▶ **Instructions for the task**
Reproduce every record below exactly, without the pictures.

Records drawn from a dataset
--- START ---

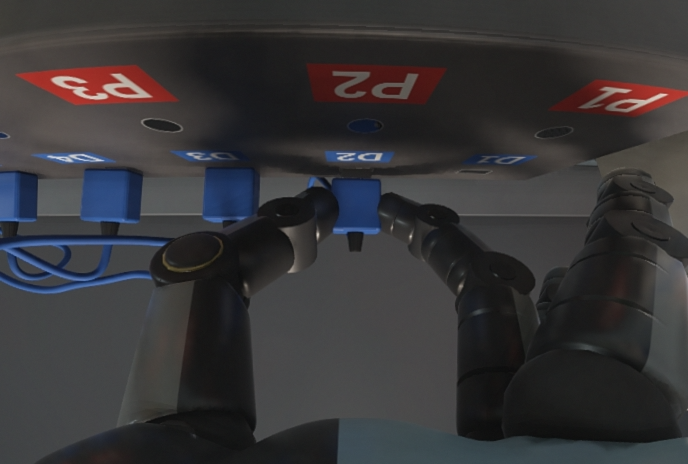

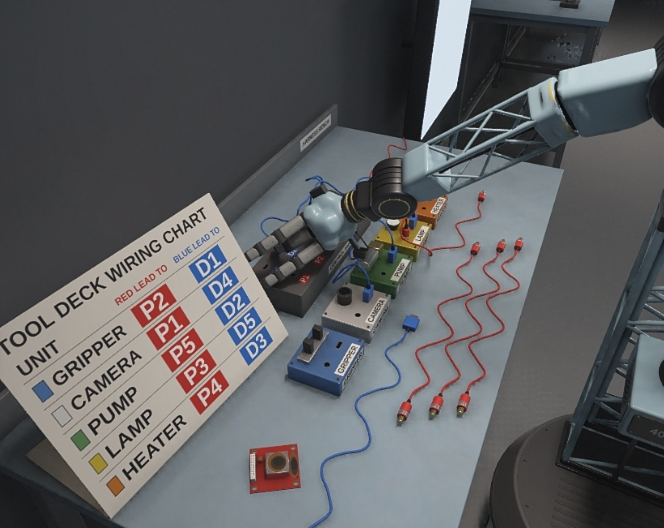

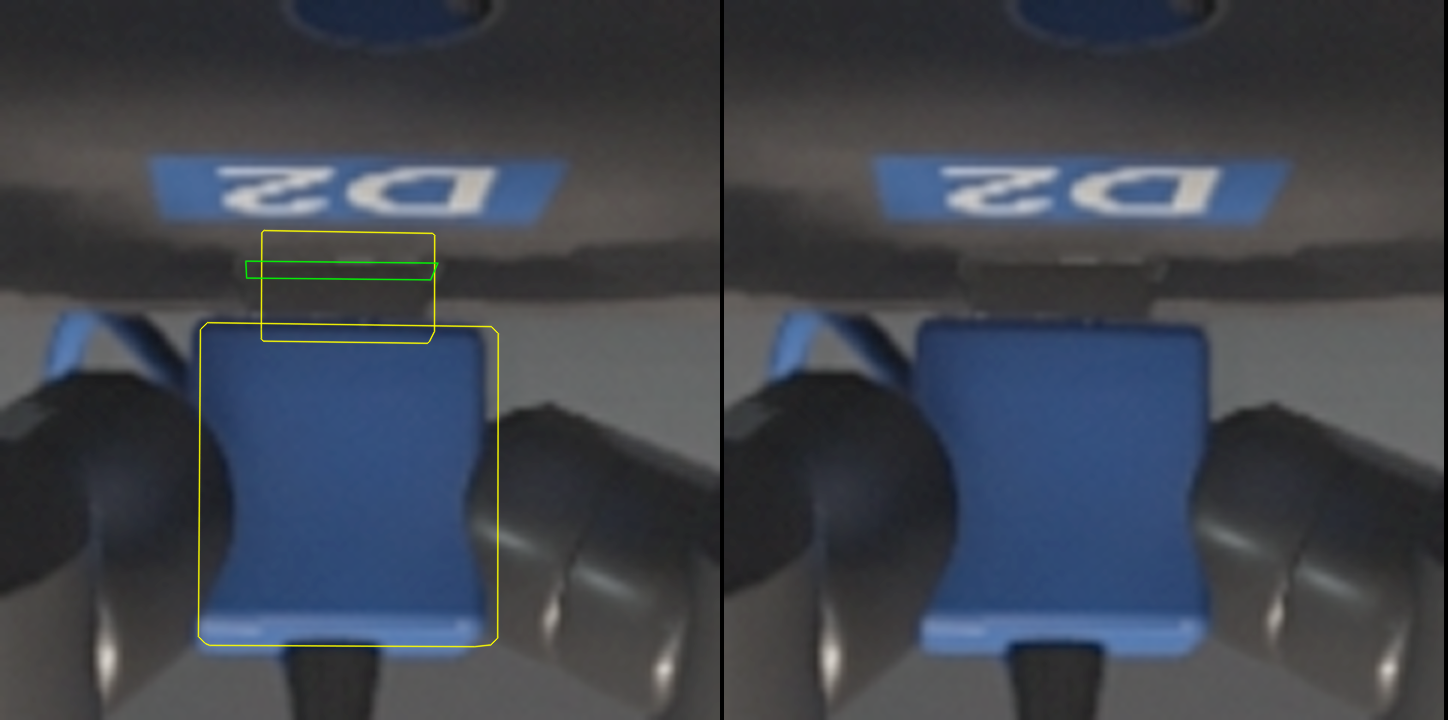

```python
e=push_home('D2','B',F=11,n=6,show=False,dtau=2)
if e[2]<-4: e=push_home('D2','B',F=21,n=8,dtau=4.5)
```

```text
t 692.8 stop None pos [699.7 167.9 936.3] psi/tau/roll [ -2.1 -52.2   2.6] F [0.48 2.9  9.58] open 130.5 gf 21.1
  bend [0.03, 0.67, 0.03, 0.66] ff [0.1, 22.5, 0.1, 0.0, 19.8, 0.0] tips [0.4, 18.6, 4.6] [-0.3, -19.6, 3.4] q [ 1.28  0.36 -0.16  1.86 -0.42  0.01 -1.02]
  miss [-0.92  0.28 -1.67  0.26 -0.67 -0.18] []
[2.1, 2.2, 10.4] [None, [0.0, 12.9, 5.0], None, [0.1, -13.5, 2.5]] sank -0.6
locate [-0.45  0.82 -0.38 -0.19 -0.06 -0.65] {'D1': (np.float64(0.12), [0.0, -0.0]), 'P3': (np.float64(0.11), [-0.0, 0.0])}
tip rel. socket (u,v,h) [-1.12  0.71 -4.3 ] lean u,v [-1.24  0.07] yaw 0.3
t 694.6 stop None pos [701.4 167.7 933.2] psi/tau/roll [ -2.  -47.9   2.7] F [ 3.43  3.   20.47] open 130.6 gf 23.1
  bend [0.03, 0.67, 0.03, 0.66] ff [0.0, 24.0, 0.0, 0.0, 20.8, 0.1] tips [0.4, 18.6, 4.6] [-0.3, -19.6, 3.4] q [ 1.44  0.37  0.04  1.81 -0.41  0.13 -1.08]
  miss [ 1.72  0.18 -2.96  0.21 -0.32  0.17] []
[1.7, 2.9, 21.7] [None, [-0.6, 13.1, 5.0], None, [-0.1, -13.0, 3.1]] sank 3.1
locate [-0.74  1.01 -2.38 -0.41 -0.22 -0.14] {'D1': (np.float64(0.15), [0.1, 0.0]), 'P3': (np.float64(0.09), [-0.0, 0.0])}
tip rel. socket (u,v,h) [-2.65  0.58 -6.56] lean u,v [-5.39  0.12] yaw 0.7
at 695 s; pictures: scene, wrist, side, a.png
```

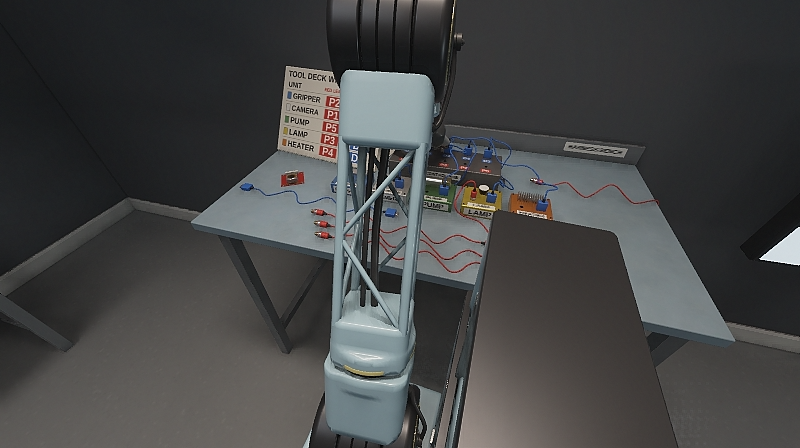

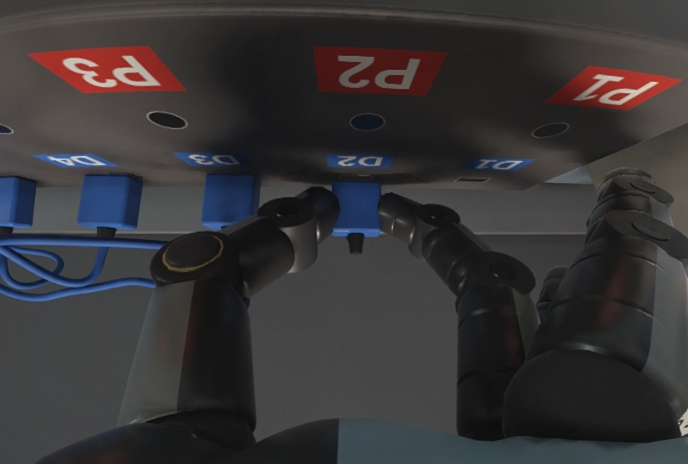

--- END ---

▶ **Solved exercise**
```python
e=push_home('D2','B',F=11,n=6,show=False,dtau=2)
if e[2]<-4: e=push_home('D2','B',F=21,n=8,dtau=4.5)
```

```text
t 692.8 stop None pos [699.7 167.9 936.3] psi/tau/roll [ -2.1 -52.2   2.6] F [0.48 2.9  9.58] open 130.5 gf 21.1
  bend [0.03, 0.67, 0.03, 0.66] ff [0.1, 22.5, 0.1, 0.0, 19.8, 0.0] tips [0.4, 18.6, 4.6] [-0.3, -19.6, 3.4] q [ 1.28  0.36 -0.16  1.86 -0.42  0.01 -1.02]
  miss [-0.92  0.28 -1.67  0.26 -0.67 -0.18] []
[2.1, 2.2, 10.4] [None, [0.0, 12.9, 5.0], None, [0.1, -13.5, 2.5]] sank -0.6
locate [-0.45  0.82 -0.38 -0.19 -0.06 -0.65] {'D1': (np.float64(0.12), [0.0, -0.0]), 'P3': (np.float64(0.11), [-0.0, 0.0])}
tip rel. socket (u,v,h) [-1.12  0.71 -4.3 ] lean u,v [-1.24  0.07] yaw 0.3
t 694.6 stop None pos [701.4 167.7 933.2] psi/tau/roll [ -2.  -47.9   2.7] F [ 3.43  3.   20.47] open 130.6 gf 23.1
  bend [0.03, 0.67, 0.03, 0.66] ff [0.0, 24.0, 0.0, 0.0, 20.8, 0.1] tips [0.4, 18.6, 4.6] [-0.3, -19.6, 3.4] q [ 1.44  0.37  0.04  1.81 -0.41  0.13 -1.08]
  miss [ 1.72  0.18 -2.96  0.21 -0.32  0.17] []
[1.7, 2.9, 21.7] [None, [-0.6, 13.1, 5.0], None, [-0.1, -13.0, 3.1]] sank 3.1
locate [-0.74  1.01 -2.38 -0.41 -0.22 -0.14] {'D1': (np.float64(0.15), [0.1, 0.0]), 'P3': (np.float64(0.09), [-0.0, 0.0])}
tip rel. socket (u,v,h) [-2.65  0.58 -6.56] lean u,v [-5.39  0.12] yaw 0.7
at 695 s; pictures: scene, wrist, side, a.png
```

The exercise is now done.